Refolding of the carboxyl-terminal quarter fragments of type III collagen without prolyl 4-hydroxylation and full-length type III collagen. Kinetics of the refolding of the carboxyl-terminal quarter fragment of type III collagen without prolyl 4-hydroxylation (final concentration 2.0 μm) and full-length type III collagen (final concentration 0.2 μm) in the presence of the rER-resident PPIases monitored by CD at 220 nm is shown. The protein concentrations used were 3.0 μm and 2.0 μm for FKBP13, 6.0 μm and 2.0 μm for the FKBP domain of FKBP19, FKBP22, and FKBP23, 3.0 μm and 1.0 μm for FKBP65, and 0.5 μm and 1.0 μm for CypB for the carboxyl-terminal quarter fragment of type III collagen without prolyl 4-hydroxylation and full-length type III collagen, respectively.
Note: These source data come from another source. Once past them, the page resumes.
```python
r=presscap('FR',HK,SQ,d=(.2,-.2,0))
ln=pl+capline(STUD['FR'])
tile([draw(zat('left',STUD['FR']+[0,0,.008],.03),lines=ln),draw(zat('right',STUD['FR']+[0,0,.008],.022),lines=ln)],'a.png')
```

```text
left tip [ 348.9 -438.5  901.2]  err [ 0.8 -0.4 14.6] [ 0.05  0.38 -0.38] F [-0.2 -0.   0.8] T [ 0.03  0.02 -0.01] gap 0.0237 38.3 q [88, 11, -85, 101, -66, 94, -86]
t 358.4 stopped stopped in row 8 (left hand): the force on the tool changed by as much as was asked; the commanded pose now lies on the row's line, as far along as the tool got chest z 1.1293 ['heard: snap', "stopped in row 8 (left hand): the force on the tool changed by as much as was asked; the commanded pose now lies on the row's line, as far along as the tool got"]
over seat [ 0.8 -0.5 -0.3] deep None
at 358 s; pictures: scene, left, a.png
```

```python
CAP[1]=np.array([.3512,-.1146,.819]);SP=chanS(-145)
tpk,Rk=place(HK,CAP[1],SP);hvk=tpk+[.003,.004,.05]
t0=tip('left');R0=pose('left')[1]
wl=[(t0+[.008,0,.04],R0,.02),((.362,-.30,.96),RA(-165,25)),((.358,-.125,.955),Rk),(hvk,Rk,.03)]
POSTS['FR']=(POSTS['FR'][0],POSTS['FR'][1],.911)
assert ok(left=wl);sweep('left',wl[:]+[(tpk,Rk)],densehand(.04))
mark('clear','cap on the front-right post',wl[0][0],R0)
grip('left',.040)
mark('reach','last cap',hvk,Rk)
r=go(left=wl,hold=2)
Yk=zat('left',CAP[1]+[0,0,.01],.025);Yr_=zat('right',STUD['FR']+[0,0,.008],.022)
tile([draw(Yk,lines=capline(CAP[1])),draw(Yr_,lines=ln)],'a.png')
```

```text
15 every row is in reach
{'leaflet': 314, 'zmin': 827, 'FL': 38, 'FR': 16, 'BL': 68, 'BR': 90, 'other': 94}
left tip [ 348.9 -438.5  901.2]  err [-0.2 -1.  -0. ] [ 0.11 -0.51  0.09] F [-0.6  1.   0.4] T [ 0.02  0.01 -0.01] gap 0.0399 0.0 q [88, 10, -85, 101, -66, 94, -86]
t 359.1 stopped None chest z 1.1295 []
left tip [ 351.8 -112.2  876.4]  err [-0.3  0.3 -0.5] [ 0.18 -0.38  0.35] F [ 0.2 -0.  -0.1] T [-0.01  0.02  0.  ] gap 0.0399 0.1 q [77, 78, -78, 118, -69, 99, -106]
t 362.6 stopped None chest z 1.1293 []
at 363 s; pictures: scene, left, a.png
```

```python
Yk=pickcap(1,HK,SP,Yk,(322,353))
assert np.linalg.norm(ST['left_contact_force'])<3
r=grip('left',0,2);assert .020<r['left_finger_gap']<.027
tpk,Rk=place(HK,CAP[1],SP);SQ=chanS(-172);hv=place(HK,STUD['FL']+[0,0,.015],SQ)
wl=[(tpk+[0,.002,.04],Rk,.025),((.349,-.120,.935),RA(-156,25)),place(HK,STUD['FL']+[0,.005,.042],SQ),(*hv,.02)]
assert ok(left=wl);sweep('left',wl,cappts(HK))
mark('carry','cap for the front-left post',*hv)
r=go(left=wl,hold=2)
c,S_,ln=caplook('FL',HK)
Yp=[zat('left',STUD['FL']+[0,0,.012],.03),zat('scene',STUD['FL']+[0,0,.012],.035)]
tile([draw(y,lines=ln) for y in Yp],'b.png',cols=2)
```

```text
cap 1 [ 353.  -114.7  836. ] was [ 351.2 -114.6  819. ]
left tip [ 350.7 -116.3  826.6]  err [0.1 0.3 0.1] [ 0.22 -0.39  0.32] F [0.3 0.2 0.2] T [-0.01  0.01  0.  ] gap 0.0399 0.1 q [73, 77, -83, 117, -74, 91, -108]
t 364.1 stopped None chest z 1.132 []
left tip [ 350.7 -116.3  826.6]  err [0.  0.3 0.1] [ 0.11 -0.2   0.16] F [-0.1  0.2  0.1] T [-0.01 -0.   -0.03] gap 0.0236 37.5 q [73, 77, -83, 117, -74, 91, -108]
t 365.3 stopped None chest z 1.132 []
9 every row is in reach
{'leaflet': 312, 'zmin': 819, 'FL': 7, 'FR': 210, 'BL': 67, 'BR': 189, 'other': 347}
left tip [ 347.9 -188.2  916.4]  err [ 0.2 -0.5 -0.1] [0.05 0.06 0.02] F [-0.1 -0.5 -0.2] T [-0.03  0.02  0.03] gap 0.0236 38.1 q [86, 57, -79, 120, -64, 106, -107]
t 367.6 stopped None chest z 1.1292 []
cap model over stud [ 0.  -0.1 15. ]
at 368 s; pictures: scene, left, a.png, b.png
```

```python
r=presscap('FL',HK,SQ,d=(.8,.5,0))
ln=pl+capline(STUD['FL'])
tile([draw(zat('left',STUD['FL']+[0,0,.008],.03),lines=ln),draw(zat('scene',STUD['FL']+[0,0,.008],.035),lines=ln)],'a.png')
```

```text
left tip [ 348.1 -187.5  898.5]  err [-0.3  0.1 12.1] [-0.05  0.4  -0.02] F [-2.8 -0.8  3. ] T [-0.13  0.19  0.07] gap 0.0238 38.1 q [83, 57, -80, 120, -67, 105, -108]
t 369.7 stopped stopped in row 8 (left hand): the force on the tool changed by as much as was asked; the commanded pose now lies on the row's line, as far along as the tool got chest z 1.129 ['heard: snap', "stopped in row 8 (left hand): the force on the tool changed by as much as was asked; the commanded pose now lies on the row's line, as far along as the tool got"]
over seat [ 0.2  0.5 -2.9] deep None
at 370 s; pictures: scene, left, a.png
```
All curves are averaged by a minimum of three measurements. A–B and C–D indicate the refolding of the carboxyl-terminal quarter fragments of type III collagen without prolyl 4-hydroxylation and the refolding of full-length type III collagen, respectively. The absence of PPIases is shown as black in A–D. The presence of PPIases is annotated in individual figures using red, blue, and green. The FKBP domain of FKBP19 is indicated as FKBP19 in the figures.

Figure 5.

Catalytic efficiency for the prolyl isomerization using pNa peptide substrates. The catalytic efficiency (k_cat/K_m) for the isomerization reaction was determined by kinetic measurements using the Suc-Ala-XY-Phe-pNa peptide substrates, where XY indicates the combination of two amino acids labeled in graphs. The enzymatic activity of prolyl isomerization of seven peptide substrates for six PPIases, including the mean ± S.D. as a magenta line derived from Table 3, is indicated. The p value is annotated as follows (*, p < 0.05; **, p < 0.005; ***, p < 0.0005. NS, not significant). The FKBP domain of FKBP19 is indicated as FKBP19.